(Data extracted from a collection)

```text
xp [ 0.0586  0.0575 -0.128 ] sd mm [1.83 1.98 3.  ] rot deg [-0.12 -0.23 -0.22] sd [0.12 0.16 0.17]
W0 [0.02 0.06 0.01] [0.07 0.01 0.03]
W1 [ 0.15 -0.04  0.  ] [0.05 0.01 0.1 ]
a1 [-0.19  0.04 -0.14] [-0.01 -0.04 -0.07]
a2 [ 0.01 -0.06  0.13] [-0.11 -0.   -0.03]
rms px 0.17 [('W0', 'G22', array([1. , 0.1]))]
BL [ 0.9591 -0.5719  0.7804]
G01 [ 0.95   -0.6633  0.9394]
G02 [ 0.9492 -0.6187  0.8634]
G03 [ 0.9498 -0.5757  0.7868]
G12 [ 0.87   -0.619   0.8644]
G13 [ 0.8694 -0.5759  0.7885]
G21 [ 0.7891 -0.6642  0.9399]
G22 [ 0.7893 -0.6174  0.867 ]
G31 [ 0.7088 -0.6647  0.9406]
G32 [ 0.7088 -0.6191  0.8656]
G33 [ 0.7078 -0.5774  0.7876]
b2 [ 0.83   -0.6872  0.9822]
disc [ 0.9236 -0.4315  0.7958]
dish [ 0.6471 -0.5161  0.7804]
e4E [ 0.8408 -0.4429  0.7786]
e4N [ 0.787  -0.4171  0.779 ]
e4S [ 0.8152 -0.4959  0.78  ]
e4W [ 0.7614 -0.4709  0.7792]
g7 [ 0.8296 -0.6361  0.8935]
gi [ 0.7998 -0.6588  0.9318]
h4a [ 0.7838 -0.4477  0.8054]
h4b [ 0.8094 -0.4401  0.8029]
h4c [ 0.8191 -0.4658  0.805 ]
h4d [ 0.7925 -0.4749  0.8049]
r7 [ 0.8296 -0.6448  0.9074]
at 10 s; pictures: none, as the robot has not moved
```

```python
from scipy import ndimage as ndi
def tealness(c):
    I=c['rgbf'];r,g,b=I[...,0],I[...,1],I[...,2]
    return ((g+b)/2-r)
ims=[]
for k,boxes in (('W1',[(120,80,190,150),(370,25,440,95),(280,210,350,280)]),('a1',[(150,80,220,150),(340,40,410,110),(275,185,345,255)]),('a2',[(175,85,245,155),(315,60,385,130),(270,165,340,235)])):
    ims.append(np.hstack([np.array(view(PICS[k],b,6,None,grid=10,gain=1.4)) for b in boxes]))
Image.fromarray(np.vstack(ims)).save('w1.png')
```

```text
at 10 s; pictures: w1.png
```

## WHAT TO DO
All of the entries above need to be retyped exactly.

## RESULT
```text
xp [ 0.0586  0.0575 -0.128 ] sd mm [1.83 1.98 3.  ] rot deg [-0.12 -0.23 -0.22] sd [0.12 0.16 0.17]
W0 [0.02 0.06 0.01] [0.07 0.01 0.03]
W1 [ 0.15 -0.04  0.  ] [0.05 0.01 0.1 ]
a1 [-0.19  0.04 -0.14] [-0.01 -0.04 -0.07]
a2 [ 0.01 -0.06  0.13] [-0.11 -0.   -0.03]
rms px 0.17 [('W0', 'G22', array([1. , 0.1]))]
BL [ 0.9591 -0.5719  0.7804]
G01 [ 0.95   -0.6633  0.9394]
G02 [ 0.9492 -0.6187  0.8634]
G03 [ 0.9498 -0.5757  0.7868]
G12 [ 0.87   -0.619   0.8644]
G13 [ 0.8694 -0.5759  0.7885]
G21 [ 0.7891 -0.6642  0.9399]
G22 [ 0.7893 -0.6174  0.867 ]
G31 [ 0.7088 -0.6647  0.9406]
G32 [ 0.7088 -0.6191  0.8656]
G33 [ 0.7078 -0.5774  0.7876]
b2 [ 0.83   -0.6872  0.9822]
disc [ 0.9236 -0.4315  0.7958]
dish [ 0.6471 -0.5161  0.7804]
e4E [ 0.8408 -0.4429  0.7786]
e4N [ 0.787  -0.4171  0.779 ]
e4S [ 0.8152 -0.4959  0.78  ]
e4W [ 0.7614 -0.4709  0.7792]
g7 [ 0.8296 -0.6361  0.8935]
gi [ 0.7998 -0.6588  0.9318]
h4a [ 0.7838 -0.4477  0.8054]
h4b [ 0.8094 -0.4401  0.8029]
h4c [ 0.8191 -0.4658  0.805 ]
h4d [ 0.7925 -0.4749  0.8049]
r7 [ 0.8296 -0.6448  0.9074]
at 10 s; pictures: none, as the robot has not moved
```

```python
from scipy import ndimage as ndi
def tealness(c):
    I=c['rgbf'];r,g,b=I[...,0],I[...,1],I[...,2]
    return ((g+b)/2-r)
ims=[]
for k,boxes in (('W1',[(120,80,190,150),(370,25,440,95),(280,210,350,280)]),('a1',[(150,80,220,150),(340,40,410,110),(275,185,345,255)]),('a2',[(175,85,245,155),(315,60,385,130),(270,165,340,235)])):
    ims.append(np.hstack([np.array(view(PICS[k],b,6,None,grid=10,gain=1.4)) for b in boxes]))
Image.fromarray(np.vstack(ims)).save('w1.png')
```

```text
at 10 s; pictures: w1.png
```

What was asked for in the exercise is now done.